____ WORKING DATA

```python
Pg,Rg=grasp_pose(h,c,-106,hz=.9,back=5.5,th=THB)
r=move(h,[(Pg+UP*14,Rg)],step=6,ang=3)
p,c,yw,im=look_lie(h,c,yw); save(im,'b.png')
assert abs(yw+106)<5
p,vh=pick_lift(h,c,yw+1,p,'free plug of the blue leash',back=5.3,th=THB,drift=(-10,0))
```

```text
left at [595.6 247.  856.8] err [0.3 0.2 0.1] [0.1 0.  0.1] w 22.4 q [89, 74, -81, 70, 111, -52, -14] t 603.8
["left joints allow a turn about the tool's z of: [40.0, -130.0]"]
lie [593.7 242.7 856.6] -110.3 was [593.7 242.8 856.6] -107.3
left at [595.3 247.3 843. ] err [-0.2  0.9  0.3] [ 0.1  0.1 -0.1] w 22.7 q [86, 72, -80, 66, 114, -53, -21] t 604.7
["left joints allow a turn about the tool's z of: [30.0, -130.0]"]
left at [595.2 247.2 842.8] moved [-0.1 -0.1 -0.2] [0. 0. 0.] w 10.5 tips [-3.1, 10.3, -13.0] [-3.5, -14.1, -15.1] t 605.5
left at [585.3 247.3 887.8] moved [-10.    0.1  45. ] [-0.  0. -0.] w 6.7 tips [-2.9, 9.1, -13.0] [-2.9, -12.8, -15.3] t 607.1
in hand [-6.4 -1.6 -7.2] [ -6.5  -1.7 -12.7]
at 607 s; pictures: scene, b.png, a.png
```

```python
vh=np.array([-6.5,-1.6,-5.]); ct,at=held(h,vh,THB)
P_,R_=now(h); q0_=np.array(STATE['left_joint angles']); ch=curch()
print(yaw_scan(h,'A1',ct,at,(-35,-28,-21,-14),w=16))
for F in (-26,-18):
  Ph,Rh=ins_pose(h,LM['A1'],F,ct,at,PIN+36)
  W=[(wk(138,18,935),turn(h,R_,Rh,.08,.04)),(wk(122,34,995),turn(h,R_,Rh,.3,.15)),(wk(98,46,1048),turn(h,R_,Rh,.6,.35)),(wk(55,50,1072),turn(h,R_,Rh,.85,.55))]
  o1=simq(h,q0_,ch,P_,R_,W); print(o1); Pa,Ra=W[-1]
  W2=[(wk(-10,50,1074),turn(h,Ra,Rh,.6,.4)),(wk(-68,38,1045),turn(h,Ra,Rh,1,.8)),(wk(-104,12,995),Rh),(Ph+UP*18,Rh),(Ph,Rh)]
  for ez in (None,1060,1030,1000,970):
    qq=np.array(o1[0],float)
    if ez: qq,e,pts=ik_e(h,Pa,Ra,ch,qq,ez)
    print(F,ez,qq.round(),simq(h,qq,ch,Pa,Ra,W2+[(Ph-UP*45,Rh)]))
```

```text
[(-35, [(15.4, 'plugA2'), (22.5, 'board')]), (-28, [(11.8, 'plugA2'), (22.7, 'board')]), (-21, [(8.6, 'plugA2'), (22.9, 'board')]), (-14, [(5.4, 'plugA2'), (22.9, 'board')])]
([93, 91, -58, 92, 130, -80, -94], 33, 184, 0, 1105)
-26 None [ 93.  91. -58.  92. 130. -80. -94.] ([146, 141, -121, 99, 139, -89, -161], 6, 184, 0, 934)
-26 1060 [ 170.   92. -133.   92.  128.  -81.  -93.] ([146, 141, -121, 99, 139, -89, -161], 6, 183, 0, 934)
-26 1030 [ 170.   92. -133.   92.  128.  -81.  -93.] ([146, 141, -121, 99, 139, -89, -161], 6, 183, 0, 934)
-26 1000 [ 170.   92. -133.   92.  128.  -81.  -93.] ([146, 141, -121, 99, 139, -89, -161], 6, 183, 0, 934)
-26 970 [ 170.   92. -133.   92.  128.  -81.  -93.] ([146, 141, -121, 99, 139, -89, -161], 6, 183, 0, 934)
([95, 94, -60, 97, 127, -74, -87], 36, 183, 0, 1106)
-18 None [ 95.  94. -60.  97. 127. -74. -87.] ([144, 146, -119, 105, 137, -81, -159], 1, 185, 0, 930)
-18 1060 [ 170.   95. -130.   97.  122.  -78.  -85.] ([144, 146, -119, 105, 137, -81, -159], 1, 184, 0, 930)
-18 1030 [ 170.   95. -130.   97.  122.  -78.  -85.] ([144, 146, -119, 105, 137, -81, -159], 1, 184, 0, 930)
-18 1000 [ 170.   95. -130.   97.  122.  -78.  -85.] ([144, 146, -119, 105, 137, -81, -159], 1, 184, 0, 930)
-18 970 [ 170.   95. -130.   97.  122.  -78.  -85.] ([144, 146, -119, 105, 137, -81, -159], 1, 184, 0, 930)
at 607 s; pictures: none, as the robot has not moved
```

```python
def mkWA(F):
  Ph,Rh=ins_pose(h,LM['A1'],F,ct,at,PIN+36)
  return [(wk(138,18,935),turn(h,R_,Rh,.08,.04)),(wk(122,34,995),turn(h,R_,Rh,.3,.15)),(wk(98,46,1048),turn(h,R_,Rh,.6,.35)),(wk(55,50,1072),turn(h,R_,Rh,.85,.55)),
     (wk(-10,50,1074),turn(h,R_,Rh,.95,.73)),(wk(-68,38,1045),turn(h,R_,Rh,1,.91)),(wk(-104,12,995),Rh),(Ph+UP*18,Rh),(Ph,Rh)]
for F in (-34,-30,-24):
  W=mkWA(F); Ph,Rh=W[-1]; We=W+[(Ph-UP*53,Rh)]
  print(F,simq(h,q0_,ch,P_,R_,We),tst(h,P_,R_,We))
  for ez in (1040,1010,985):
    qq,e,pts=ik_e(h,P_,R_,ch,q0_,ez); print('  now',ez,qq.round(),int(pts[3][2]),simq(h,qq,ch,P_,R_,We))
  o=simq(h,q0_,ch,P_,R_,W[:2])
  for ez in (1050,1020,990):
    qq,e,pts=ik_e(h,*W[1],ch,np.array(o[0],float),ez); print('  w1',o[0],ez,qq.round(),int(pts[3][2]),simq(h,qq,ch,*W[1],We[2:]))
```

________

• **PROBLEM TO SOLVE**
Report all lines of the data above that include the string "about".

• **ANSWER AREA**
["left joints allow a turn about the tool's z of: [40.0, -130.0]"]
["left joints allow a turn about the tool's z of: [30.0, -130.0]"]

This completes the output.